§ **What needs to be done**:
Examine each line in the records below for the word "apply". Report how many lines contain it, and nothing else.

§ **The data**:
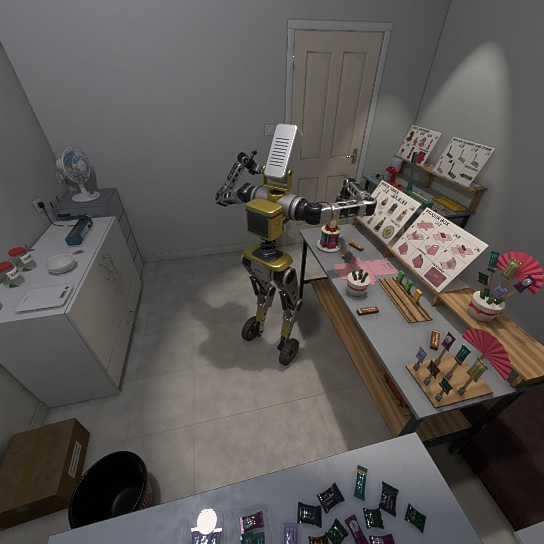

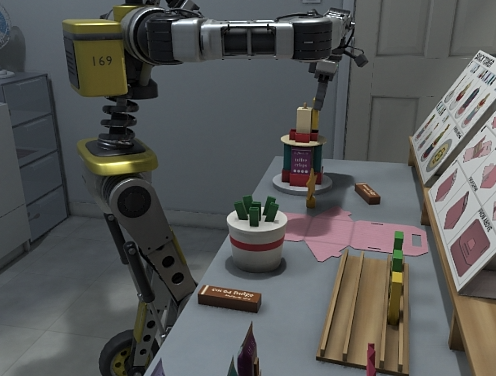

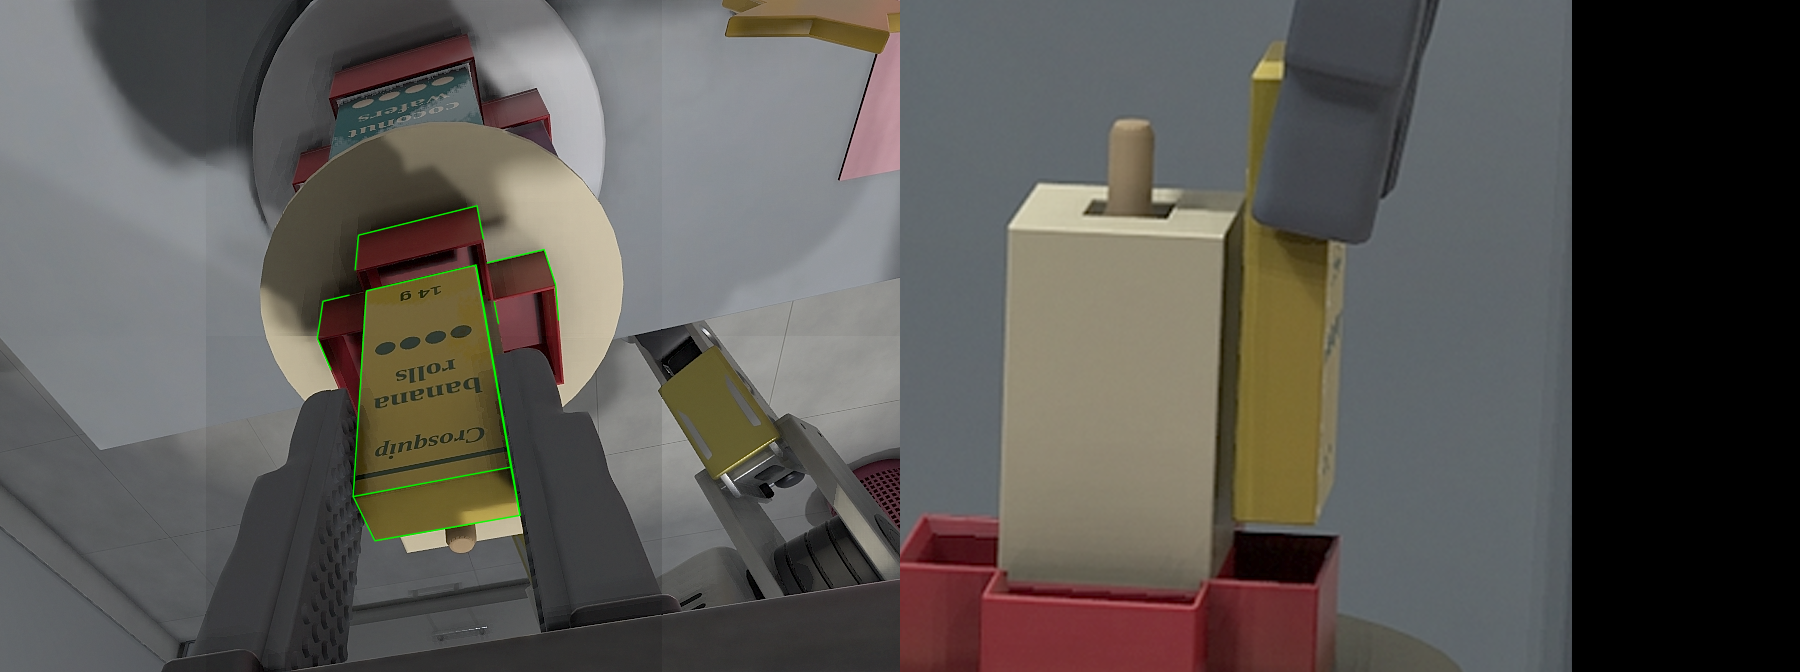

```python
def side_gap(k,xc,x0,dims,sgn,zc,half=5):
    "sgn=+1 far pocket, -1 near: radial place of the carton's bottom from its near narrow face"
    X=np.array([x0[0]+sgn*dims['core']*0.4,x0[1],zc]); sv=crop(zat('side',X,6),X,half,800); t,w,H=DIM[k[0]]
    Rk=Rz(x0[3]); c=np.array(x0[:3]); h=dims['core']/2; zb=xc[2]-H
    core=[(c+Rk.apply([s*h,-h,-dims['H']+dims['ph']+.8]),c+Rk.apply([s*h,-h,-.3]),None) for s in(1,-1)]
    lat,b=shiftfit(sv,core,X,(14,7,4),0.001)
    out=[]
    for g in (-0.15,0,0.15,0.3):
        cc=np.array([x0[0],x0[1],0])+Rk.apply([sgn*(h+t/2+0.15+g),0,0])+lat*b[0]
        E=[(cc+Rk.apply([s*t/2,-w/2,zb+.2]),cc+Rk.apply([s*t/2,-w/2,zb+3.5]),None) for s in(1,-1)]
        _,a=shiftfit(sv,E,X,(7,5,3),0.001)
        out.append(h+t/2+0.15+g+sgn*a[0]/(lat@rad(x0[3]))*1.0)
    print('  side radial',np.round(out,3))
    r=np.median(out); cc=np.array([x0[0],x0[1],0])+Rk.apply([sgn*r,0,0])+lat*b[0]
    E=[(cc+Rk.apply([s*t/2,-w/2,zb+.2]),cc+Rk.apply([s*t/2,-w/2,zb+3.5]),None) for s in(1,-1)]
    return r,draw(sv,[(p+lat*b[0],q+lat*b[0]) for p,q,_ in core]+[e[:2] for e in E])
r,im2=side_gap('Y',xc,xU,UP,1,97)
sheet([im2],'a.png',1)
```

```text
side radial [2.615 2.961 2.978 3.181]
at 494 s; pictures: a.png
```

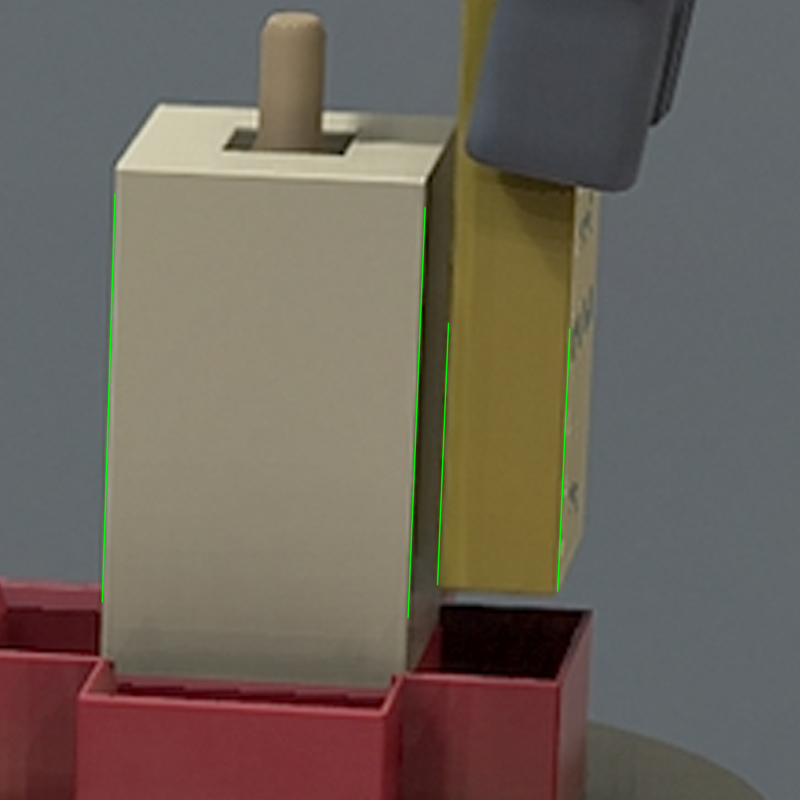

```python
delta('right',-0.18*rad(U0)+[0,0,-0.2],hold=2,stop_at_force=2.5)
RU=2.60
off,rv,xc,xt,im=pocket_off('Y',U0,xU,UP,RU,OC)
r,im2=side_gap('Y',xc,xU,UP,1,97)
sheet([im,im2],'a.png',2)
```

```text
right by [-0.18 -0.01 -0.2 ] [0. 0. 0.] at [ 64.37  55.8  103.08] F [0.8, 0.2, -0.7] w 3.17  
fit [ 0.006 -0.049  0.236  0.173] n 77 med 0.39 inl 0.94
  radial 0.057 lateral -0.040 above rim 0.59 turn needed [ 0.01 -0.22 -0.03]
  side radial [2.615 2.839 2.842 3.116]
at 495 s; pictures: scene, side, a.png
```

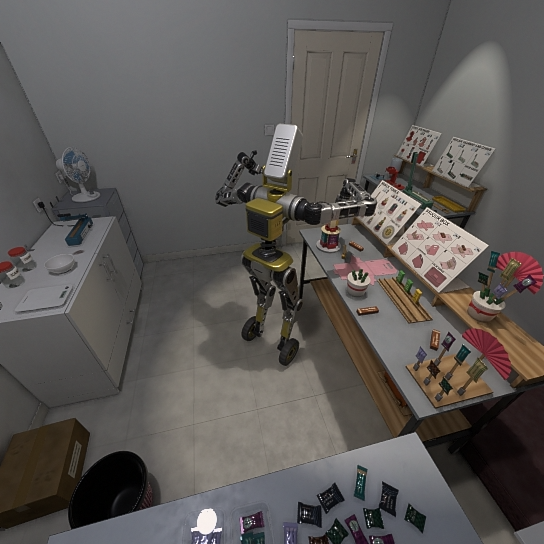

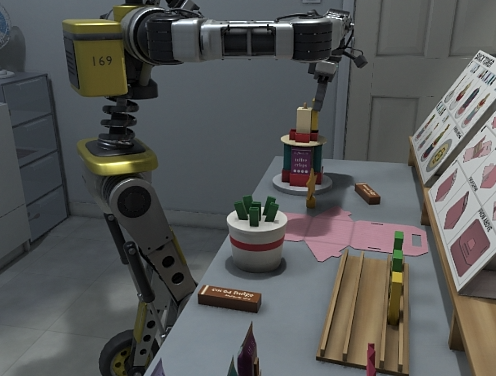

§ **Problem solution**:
5